Iratxe García Pérez, leader of the S&D Group, said, “We will not accept these cuts on EU programmes that we need. We should be increasing funding for things like Horizon and Erasmus and the recovery fund cannot come at the cost of those who need our help the most.”

Renew Europe leader Dacian Cioloș said the EU had shown “unprecedented solidarity” in reaching a “historic deal” at the summit.

But Greens co-leader Phillipe Lamberts attacked the four countries - Austria, Denmark, the Netherlands and Sweden - who called for cuts to the budget.

He said, “The Frugal 4 are misers. For them the EU is a money pot for which their countries pay too much into. But they should explain to their public how much they have benefited from the EU.”
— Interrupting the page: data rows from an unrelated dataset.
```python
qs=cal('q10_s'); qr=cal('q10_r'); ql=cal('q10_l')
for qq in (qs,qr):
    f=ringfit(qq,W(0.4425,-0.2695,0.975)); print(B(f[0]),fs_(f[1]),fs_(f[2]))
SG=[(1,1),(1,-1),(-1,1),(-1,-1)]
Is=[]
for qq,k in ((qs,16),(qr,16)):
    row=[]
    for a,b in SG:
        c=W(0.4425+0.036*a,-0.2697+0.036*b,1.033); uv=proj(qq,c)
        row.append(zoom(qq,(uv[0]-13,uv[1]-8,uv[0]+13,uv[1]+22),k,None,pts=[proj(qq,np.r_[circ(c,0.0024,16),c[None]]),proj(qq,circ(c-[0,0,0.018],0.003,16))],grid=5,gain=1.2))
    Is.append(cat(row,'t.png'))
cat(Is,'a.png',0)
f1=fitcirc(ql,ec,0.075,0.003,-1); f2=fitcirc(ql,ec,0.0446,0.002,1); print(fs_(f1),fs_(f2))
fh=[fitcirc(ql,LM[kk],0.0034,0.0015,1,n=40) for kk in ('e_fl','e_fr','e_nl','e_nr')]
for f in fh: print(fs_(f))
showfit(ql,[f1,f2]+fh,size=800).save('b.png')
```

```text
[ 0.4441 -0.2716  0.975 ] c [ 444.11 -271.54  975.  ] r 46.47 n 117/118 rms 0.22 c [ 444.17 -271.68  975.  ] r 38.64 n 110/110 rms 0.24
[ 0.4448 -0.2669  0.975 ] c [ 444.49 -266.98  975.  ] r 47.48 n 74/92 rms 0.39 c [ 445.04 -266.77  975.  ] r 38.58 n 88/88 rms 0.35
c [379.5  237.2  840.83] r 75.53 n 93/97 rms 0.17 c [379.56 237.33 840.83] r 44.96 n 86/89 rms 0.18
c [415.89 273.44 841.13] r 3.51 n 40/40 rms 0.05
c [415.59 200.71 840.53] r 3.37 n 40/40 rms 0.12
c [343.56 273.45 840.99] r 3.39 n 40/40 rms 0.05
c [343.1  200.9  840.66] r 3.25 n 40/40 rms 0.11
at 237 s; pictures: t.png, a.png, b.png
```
“They are cynics and want to keep the cake without paying a fair price. They want to reduce the EU to a money pit, a new USSR, but they are poisoning their citizens with nationalism. The UK Tories did the same thing and we know where they are today.”

“There are going to be cuts to things like research and public health and we cannot accept that. It is irresponsible at a time of a national pandemic.”

Meanwhile, Council President Charles Michel agreed that the role of Parliament in the upcoming talks on the recovery package “is essential.”

He also agreed that the rule of law was “vital and a fundamental issue which will remain at heart of the debate.”

“There have been 600,000 deaths globally due to the pandemic. It has shaken us and tested us. The post-coronavirus world will have to be different and we will have to be more grounded.”

“This deal is a financial deal, but it is much more than that. It is about the meaning and direction we wish to give to the EU project. We have renewed our EU marriage vows and sent a robust and clear signal to citizens that the EU is present, solid and on its feet.”